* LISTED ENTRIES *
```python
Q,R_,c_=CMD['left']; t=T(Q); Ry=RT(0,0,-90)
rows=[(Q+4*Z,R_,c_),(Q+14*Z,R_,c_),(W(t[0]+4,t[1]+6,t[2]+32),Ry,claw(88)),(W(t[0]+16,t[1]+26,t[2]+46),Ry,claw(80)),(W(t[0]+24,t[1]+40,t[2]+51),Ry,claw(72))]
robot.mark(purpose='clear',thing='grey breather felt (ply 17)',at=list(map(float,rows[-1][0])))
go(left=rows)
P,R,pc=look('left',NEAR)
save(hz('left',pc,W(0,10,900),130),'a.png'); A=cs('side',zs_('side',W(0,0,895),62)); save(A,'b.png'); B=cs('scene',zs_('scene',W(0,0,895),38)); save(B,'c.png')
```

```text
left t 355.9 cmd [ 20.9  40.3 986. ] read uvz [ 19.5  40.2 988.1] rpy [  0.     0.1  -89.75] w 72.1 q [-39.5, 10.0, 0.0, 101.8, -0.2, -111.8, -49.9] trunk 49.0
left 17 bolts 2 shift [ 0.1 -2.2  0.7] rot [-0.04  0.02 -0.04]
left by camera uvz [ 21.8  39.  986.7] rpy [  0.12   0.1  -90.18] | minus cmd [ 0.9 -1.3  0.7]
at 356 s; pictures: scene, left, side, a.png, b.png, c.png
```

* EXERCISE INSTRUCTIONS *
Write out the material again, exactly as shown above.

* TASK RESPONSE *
```python
Q,R_,c_=CMD['left']; t=T(Q); Ry=RT(0,0,-90)
rows=[(Q+4*Z,R_,c_),(Q+14*Z,R_,c_),(W(t[0]+4,t[1]+6,t[2]+32),Ry,claw(88)),(W(t[0]+16,t[1]+26,t[2]+46),Ry,claw(80)),(W(t[0]+24,t[1]+40,t[2]+51),Ry,claw(72))]
robot.mark(purpose='clear',thing='grey breather felt (ply 17)',at=list(map(float,rows[-1][0])))
go(left=rows)
P,R,pc=look('left',NEAR)
save(hz('left',pc,W(0,10,900),130),'a.png'); A=cs('side',zs_('side',W(0,0,895),62)); save(A,'b.png'); B=cs('scene',zs_('scene',W(0,0,895),38)); save(B,'c.png')
```

```text
left t 355.9 cmd [ 20.9  40.3 986. ] read uvz [ 19.5  40.2 988.1] rpy [  0.     0.1  -89.75] w 72.1 q [-39.5, 10.0, 0.0, 101.8, -0.2, -111.8, -49.9] trunk 49.0
left 17 bolts 2 shift [ 0.1 -2.2  0.7] rot [-0.04  0.02 -0.04]
left by camera uvz [ 21.8  39.  986.7] rpy [  0.12   0.1  -90.18] | minus cmd [ 0.9 -1.3  0.7]
at 356 s; pictures: scene, left, side, a.png, b.png, c.png
```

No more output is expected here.